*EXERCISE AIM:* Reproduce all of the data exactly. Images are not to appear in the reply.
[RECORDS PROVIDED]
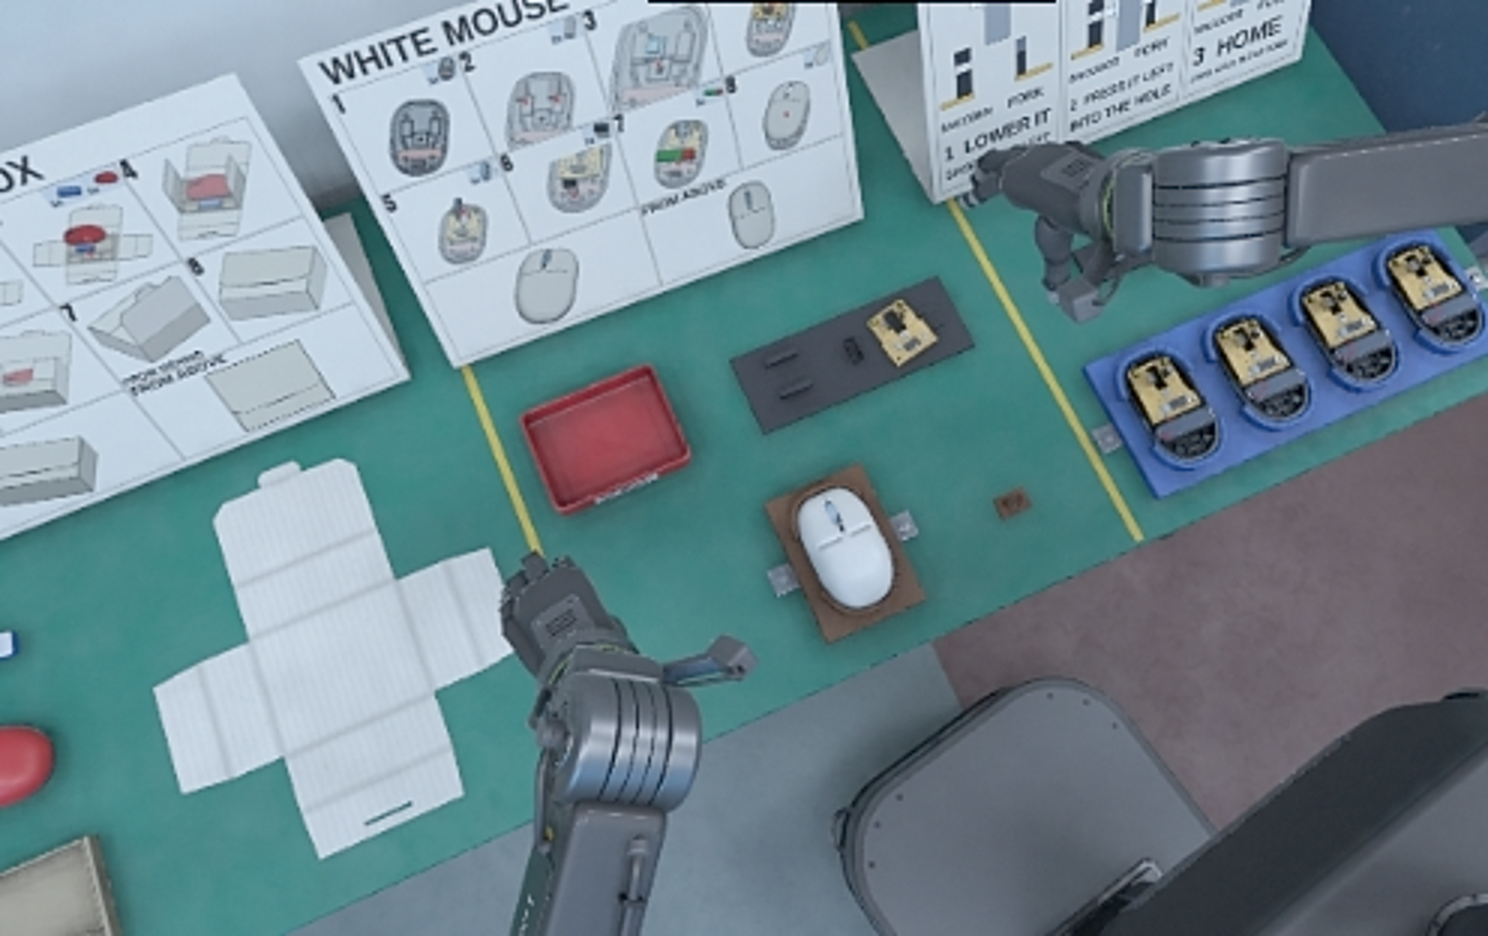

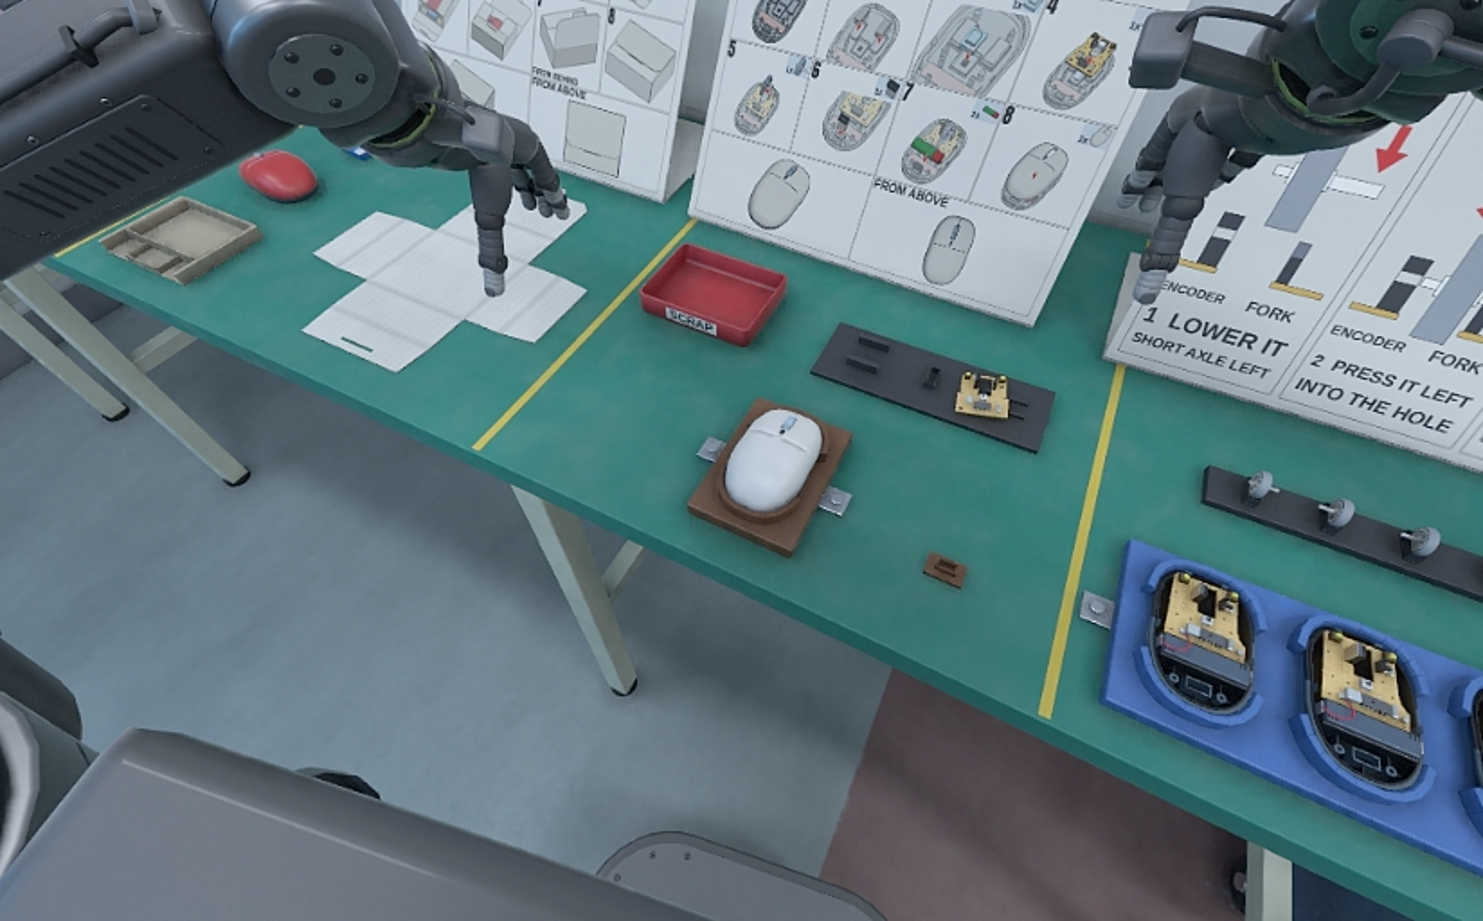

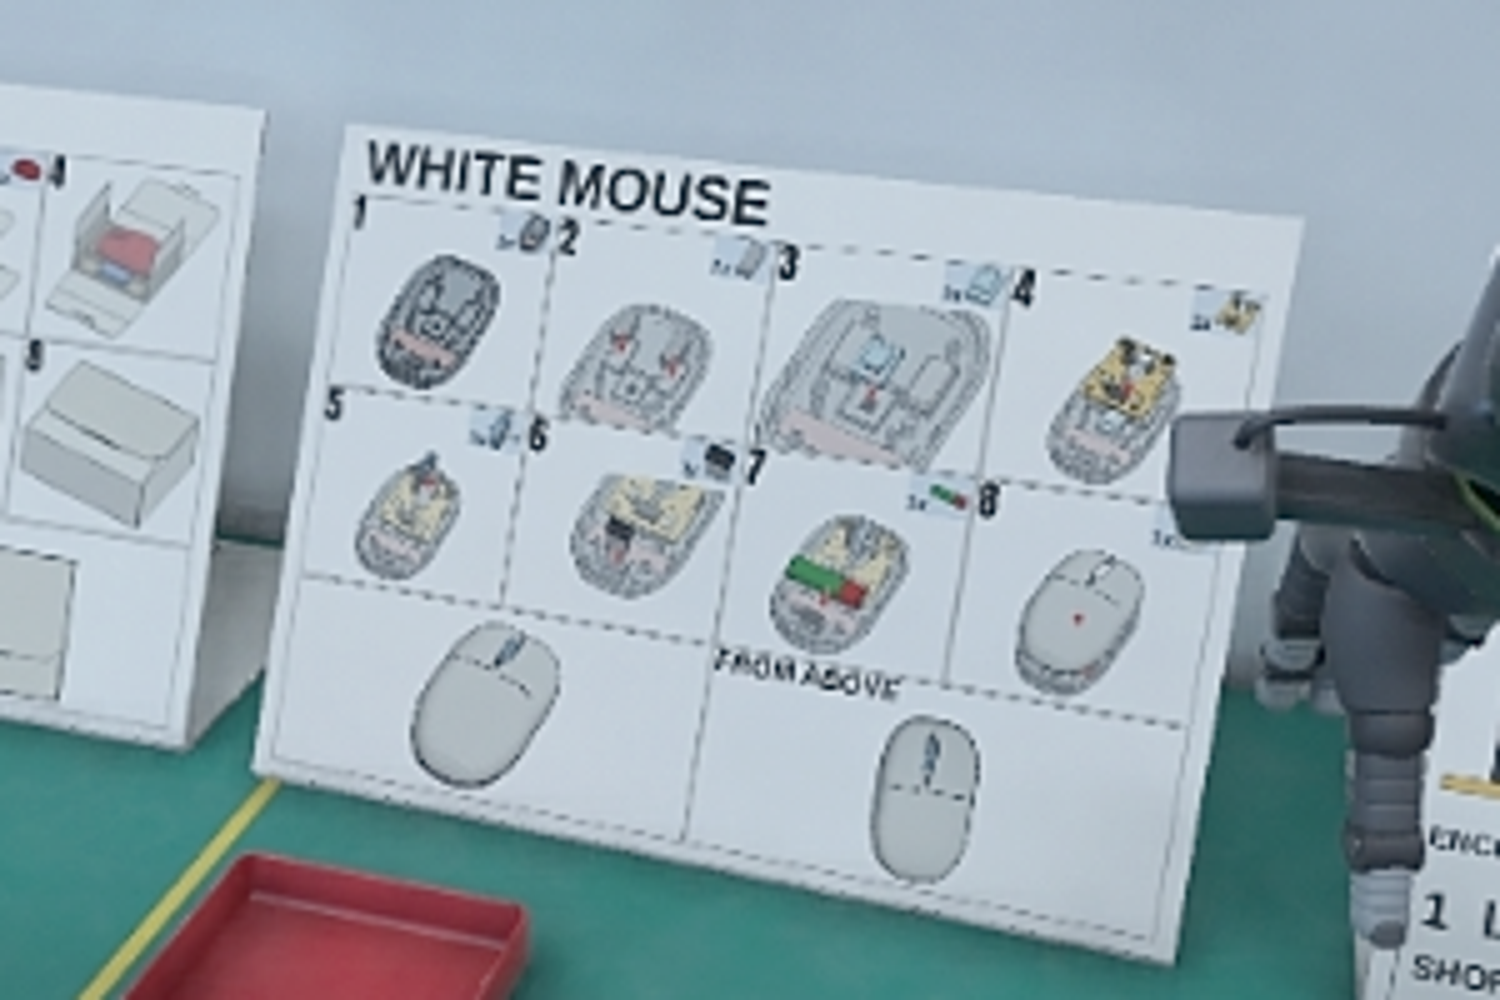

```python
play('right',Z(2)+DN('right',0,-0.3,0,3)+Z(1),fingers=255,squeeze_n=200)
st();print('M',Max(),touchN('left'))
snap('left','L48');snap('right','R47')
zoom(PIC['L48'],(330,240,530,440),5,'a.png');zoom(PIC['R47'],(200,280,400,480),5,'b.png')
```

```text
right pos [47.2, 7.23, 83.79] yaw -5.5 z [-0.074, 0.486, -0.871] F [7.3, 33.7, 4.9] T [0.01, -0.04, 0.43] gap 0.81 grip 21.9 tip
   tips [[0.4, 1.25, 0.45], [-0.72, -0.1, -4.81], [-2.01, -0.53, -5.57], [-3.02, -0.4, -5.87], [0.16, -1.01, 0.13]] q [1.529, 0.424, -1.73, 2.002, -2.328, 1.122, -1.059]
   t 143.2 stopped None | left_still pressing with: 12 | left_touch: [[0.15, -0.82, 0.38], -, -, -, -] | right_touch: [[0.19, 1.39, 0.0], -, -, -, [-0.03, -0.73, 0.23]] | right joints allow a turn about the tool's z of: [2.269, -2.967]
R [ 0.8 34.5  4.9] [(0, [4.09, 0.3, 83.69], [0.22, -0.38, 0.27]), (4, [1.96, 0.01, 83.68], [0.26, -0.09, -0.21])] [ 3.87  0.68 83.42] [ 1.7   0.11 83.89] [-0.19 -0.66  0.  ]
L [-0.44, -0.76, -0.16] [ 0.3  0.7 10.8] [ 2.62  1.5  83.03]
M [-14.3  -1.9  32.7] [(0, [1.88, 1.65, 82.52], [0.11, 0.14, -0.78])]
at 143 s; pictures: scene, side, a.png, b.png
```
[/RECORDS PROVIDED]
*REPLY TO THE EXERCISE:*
```python
play('right',Z(2)+DN('right',0,-0.3,0,3)+Z(1),fingers=255,squeeze_n=200)
st();print('M',Max(),touchN('left'))
snap('left','L48');snap('right','R47')
zoom(PIC['L48'],(330,240,530,440),5,'a.png');zoom(PIC['R47'],(200,280,400,480),5,'b.png')
```

```text
right pos [47.2, 7.23, 83.79] yaw -5.5 z [-0.074, 0.486, -0.871] F [7.3, 33.7, 4.9] T [0.01, -0.04, 0.43] gap 0.81 grip 21.9 tip
   tips [[0.4, 1.25, 0.45], [-0.72, -0.1, -4.81], [-2.01, -0.53, -5.57], [-3.02, -0.4, -5.87], [0.16, -1.01, 0.13]] q [1.529, 0.424, -1.73, 2.002, -2.328, 1.122, -1.059]
   t 143.2 stopped None | left_still pressing with: 12 | left_touch: [[0.15, -0.82, 0.38], -, -, -, -] | right_touch: [[0.19, 1.39, 0.0], -, -, -, [-0.03, -0.73, 0.23]] | right joints allow a turn about the tool's z of: [2.269, -2.967]
R [ 0.8 34.5  4.9] [(0, [4.09, 0.3, 83.69], [0.22, -0.38, 0.27]), (4, [1.96, 0.01, 83.68], [0.26, -0.09, -0.21])] [ 3.87  0.68 83.42] [ 1.7   0.11 83.89] [-0.19 -0.66  0.  ]
L [-0.44, -0.76, -0.16] [ 0.3  0.7 10.8] [ 2.62  1.5  83.03]
M [-14.3  -1.9  32.7] [(0, [1.88, 1.65, 82.52], [0.11, 0.14, -0.78])]
at 143 s; pictures: scene, side, a.png, b.png
```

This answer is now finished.